Senior family lawyer Antonia Fisher QC says the no-fault system sets our divorce laws apart from most other countries and should be maintained. “We really want to do away with fault. Providing greater recognition for misconduct would incentivise partners to focus on fault and lay blame, which in turn would place an impossible burden on courts. The law would become less certain and less predictable.”
Fisher says it isn’t unusual for lawyers to see clients who have tracked their partners’ infidelity through mysterious references on credit card bills. “It’s a matter of adding up the spending, which needs to meet the threshold of ‘gross and palpable’ before it can be taken into account. In other words, the spending needs to be ‘really bad’. It is essential to differentiate between the conduct and the spending.”

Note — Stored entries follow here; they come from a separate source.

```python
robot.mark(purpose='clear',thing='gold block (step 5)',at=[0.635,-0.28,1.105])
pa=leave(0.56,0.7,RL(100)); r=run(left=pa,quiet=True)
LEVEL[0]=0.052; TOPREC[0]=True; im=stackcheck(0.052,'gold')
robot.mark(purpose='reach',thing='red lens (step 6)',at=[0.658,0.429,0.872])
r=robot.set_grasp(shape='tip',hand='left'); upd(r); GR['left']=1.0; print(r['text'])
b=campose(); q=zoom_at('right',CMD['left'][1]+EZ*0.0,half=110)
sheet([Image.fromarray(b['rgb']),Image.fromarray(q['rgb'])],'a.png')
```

When the spending does reach the required threshold, one partner can be forced to reimburse the money. But if a court rules there are extraordinary circumstances that mean equal sharing is repugnant to justice, it can tip the split to a 40-60 or 30-70 division.
Fisher says courts tend to be sympathetic when a drug, alcohol or gambling addiction eats into relationship property.
Another family lawyer, Jeremy Sutton, wants to see specific misconduct – imprisonment for sexual abuse or domestic violence – disqualifying partners from a 50-50 split, even if the conduct hasn’t reduced the amount of relationship property available. “Why should a very violent person get a 50% split? The no-fault rule needs a limit.”
He agrees there shouldn’t be “a general reaccounting” of the relationship after it’s ended, but says the existing provisions are already reluctantly applied, and widening the definition of misconduct would be useful.